Yes — macros have a loop setting. Set a repeat count and the entire sequence runs that many times. Useful for devices that need multiple presses to reach a setting, volume stepping, or any repeated command.
You can also control the delay between each step — critical for devices that need time to process a command before receiving the next one. Too fast and they miss steps. READYWARE lets you dial in the exact timing for every device.
Edit Mode
Many settings — including Appearance, Device Settings, Overlay, and Advanced — only appear when Edit Mode is ON. Go to Settings → Preferences → Edit Mode → ON. All hidden sections will appear immediately.

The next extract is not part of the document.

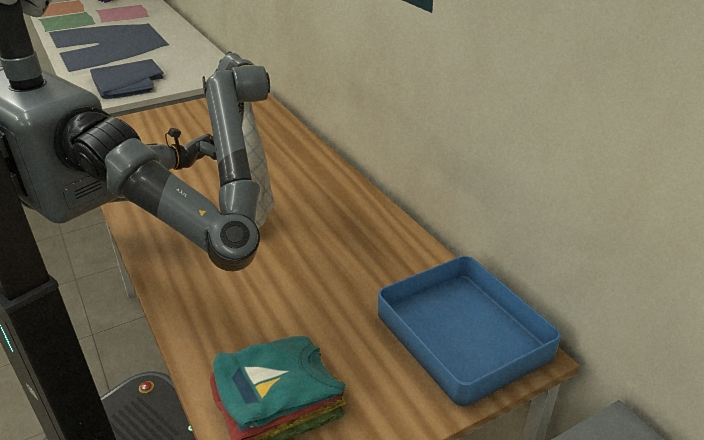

It's actually the opposite — live wallpapers perform best in Run Mode. In Edit Mode the canvas is busy with drag handles and edit overlays which can affect performance.
If your wallpaper isn't showing in Run Mode, make sure you tapped "Set Video Wallpaper" and saved before locking. The URL alone doesn't activate it.
Hardware
READYWARE is hardware agnostic — not locked to any one device, brand, or company. Pick whatever fits your setup. Your remotes and .irc files work forever regardless of what hardware you use today or upgrade to tomorrow.
📶 WiFi IR Blaster — Most popular. Sits on the shelf. Works from anywhere.
A small plug-in device on your home WiFi. READYWARE talks to it over the network and it blasts IR or RF to your devices. No wires to your phone. Works from another room or across the world via the Web Remote.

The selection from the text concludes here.